El país archivado

Lo mismo que tantos otros gobiernos anteriores, el encabezado por Eduardo Duhalde quería que el FMI le diera su sello de aprobación y algunos préstamos sin exigirle nada a cambio, salvo las ya rutinarias promesas verbales. Por su parte, los líderes de los países más ricos querían que la Argentina dejara de constituir un problema para el sistema financiero mundial, razón por la que presionaron al FMI para que firmara un acuerdo destinado a reducir al mínimo los riesgos de «contagio». Puesto que Duhalde no tenía ninguna intención de emprender un programa de reformas drásticas encaminado a posibilitar la eventual recuperación de la Argentina, el FMI tuvo que aceptar con desgano llamativo un acuerdo limitado para que todo quedara más o menos igual hasta que, por fin, el país cuente con un gobierno que sea capaz de hacer algo más que aferrarse a la situación imperante.

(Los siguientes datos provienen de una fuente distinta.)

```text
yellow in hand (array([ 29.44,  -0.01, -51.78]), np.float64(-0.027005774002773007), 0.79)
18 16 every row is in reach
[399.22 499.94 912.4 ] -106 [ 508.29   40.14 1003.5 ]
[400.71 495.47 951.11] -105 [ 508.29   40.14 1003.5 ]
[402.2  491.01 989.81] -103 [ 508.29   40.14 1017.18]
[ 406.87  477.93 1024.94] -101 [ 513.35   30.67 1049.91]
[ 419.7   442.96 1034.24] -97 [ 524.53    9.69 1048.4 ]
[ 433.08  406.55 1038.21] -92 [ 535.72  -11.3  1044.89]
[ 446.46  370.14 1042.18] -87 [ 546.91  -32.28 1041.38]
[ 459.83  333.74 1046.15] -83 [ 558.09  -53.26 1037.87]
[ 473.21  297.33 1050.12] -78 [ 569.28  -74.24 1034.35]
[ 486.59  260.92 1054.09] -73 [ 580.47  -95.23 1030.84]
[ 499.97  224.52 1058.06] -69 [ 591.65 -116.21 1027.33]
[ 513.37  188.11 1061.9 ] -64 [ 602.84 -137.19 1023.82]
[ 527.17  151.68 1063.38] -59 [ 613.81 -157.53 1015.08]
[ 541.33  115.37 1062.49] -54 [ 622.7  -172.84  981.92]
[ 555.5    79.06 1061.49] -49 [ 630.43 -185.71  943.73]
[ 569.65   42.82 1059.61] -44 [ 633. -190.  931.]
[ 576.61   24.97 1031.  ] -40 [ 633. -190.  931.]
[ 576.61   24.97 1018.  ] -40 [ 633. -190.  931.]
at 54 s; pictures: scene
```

Dicho de otro modo, para regocijo de Duhalde y alivio de los gobiernos del G-7, el caso argentino ha sido archivado por tiempo indefinido.

La estabilidad precaria de los meses últimos se basó en la negativa del gobierno a pagar sus deudas, pero aunque parecería que muchos políticos han olvidado su existencia, no es nada probable que lo hagan los acreedores también. Es factible que algunos acepten una quita significante por entender que de otro modo nunca recibirían nada, pero no lo es que muchos se permitan impresionar por la retórica de aquellos políticos que según parece consideran «ilegítimas» todas las deudas salvo las debidas a ellos mismos.

Asimismo, será forzoso reconocer que cuanto más favorables en el corto plazo sean los resultados de las negociaciones, más dificultades podrían provocar en el largo, al consolidarse la convicción de que prestar dinero a la Argentina equivale a perderlo, de suerte que los únicos dispuestos a hacerlo sean los especuladores. En efecto, el motivo por el que una proporción notable de la deuda es más «especulativa» que «productiva», consiste precisamente en la desconfianza ocasionada por la conducta de la serie prolongada de gobiernos tramposos que la acumularon.

Aunque Duhalde y, es de prever, sus sucesores inmediatos seguirán atribuyendo su resistencia a intentar impulsar cambios estructurales a su voluntad de defender al «pueblo» contra los supuestamente resueltos a de pauperarlo, planteo que a pesar del desprecio generalizado por la clase política tradicional se ve cohonestado por buena parte de la ciudadanía, a esta altura es evidente que lo que están defendiendo los «dirigentes» no es «la gente», sino el orden corporativo y clientelista del cual dependen. Es que todo orden económico y político -incluso uno casi inconcebiblemente siniestro como el imperante en Corea del Norte- beneficia a algunos que, por razones comprensibles, tratarán de conservarlo. A pesar de que el fracaso del «modelo argentino» haya sido indiscutible, todavía disfruta del apoyo decidido de muchos sectores que temen más al cambio que a la continuidad.

Por desgracia, a juzgar por lo sucedido a partir de mediados del año pasado, no se dan muchos motivos para creer que la mayoría comenzará a reclamar reformas profundas mientras no se produzca un nuevo colapso. Sólo por haber frenado el deterioro traumático que fue la consecuencia principal de los meses primeros de la gestión de Duhalde, el ministro de Economía, Roberto Lavagna, se ha granjeado la reputación de ser un funcionario de competencia excepcional. Aunque es innegable que el «veranito» ha resultado ser más agradable de lo que hubiera sido la especie de invierno nuclear que tantos habían vaticinado, el clima de resignación que se ha difundido con la ayuda del mensaje de que los brotes de prosperidad de los años noventa fueron meramente «ficticios» de modo que aspirar a verlos regresar sería irracional, ha venido de perlas a los caciques del peronismo bonaerense y a sus aliados que, huelga decirlo, no sienten entusiasmo alguno por un «cambio de modelo» auténtico. Por el contrario, les convendría que la gente se convenciera de que lo único sensato sería conformarse con lo poco que aún tiene, porque si se pusiera a pedir más no podría sino rebelarse contra la tutela de lo que ha sido la clase gobernante menos exitosa del mundo occidental.